The lobbyists that Qatar hired to improve the emirate’s image among American Jews were earning far more from their relationship with Doha than previously known. These were the same figures who managed the fallout of a still-unaired but much whispered-about undercover documentary produced by Al-Jazeera about pro-Israel groups in Washington, D.C.
The new details about the lobbyists’ payment came out on Oct. 26 when Nick Muzin, a former senior staffer for Republican Sens. Tim Scott and Ted Cruz-turned lobbyist for Qatar, filed a disclosure under the Foreign Agents Registration Act reporting $3.9 million in additional payments related to his work for Doha. Muzin, as Tablet readers will recall, was first retained by Qatar in September of 2017. The payments listed on Muzin’s FARA filing come from Blue Fort Public Relations LLC, “a private firm that is incorporated in Qatar with offices in London, U.K., and Washington, D.C., to foster commercial and international investment-related outreach opportunities for private companies and investors from Qatar into the United States,” according to the filing. Of that $3.9 million, $2.3 million was paid to Lexington Strategies, a firm owned by Joey Allaham, a kosher restaurateur with business links to prominent Qataris who later joined Muzin in lobbying on Qatar’s behalf. According to the filing, the payments from Blue Fort came in September and October of 2017.
Muzin’s initial contracts with Qatar, beginning in September of 2017, were worth some $50,000 a month, an amount which was increased to $300,000 a month that November (with $150,000 to be spent on subcontractors). Allaham filed a FARA disclosure in June reporting that he had been paid a total of $1.45 million from his Qatar lobbying. The October filing indicates that Muzin and Allaham’s lobbying relationship with Qatar was worth more to them than previous filings might indicate. The disclosure also reveals the actual extent of Muzin and Allaham’s work for Qatar: In addition to showing how much the pair were making from their work for Doha, the contract lists various “contacts” with leading figures in the finance, real estate, and energy world, including Martin Oliner, the CEO of First Lincoln Holdings and chairman of Religious Zionists of America. Oliner traveled to Doha in early 2018.
Still, there’s much the contract doesn’t explain. Blue Fort’s website includes only sparse information about the company, its clients, its officers, and its activities, and does not list a phone number. Its Washington, D.C., address corresponds to a “virtual office” that can be rented at an introductory rate of $80 a month while its London address is for a co-working space that also advertises virtual office services. In Doha, Blue Fort lists an address very similar to that of the Arab Engineering Bureau, a company that won contracts connected to the 2022 World Cup, which is scheduled to take place in the emirate. In reality, Blue Fort’s stated address of “950 Ibn Seena St.” would almost certainly be invalid in Doha (the number 950 indicates the block number, but Blue Fort does not list a P.O. Box or building number—in contrast, AEB’s address in Doha Bldg 100, Ibn Seena 950. Although the addresses are very similar, a company representative told Tablet that AEB does not share an address with Blue Fort. “Please note that while BlueFort may or may not be located on the same street, they do not share the same address as ours,” the representative wrote by email).
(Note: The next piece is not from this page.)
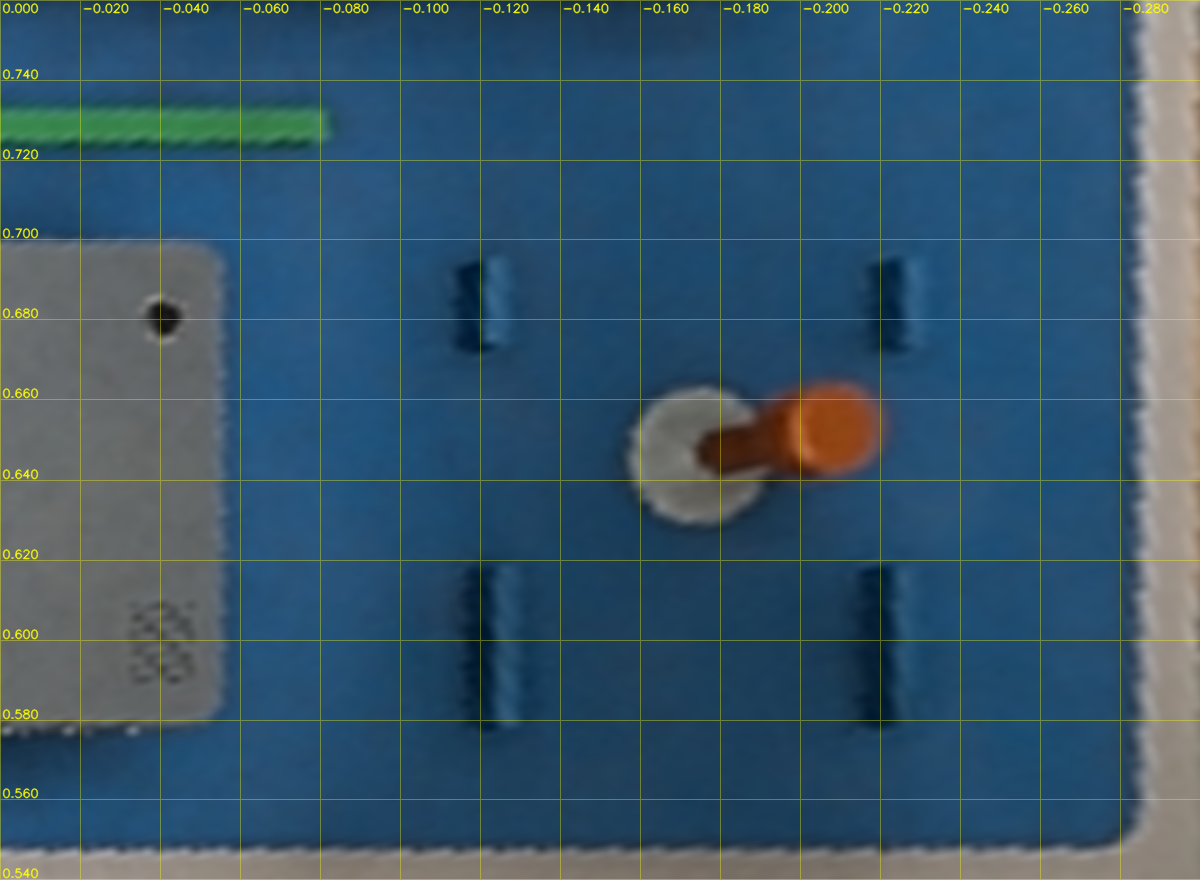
Muzin and Allaham have a complicated history with Qatar. Muzin had difficulty setting up public meetings between American Jewish leaders and Qatari government officials during the opening of the UN General Assembly in September of 2017 but later succeeded in arranging for Oliner, Mort Klein, Alan Dershowitz, Malcolm Hoenlein, and other prominent Jewish and pro-Israel figures to visit the country. In January of 2017, Tablet reported that Al-Jazeera had sent a recent Oxford graduate named Tony Kleinfeld to infiltrate various pro-Israel groups in Washington, DC and secretly record their employees and activists. After threats from members of Congress to push for Al-Jazeera register under FARA, as well as talks between Muzin and concerned American Jewish leaders, the resulting documentary never aired on the network. Muzin and Allaham both publicly distanced themselves from Qatar in June of 2018, around the same time that the discovery process for a lawsuit from the GOP fundraiser Elliott Broidy—whose email account was likely penetrated by Qatari-hired hackers in late 2017—revealed the scope of the emirate’s influence efforts in the US.
Tablet reached out to Muzin, Allaham, and Blue Fort for comment earlier today, and will update when we receive a response.
This article originally stated that Blue Fort shared an address with the Arab Engineering Bureau. The company has disputed this, and it appears that while the addresses are very similar Blue Fort’s would in fact be invalid based on Doha’s address and street-naming conventions. Tablet regrets the error.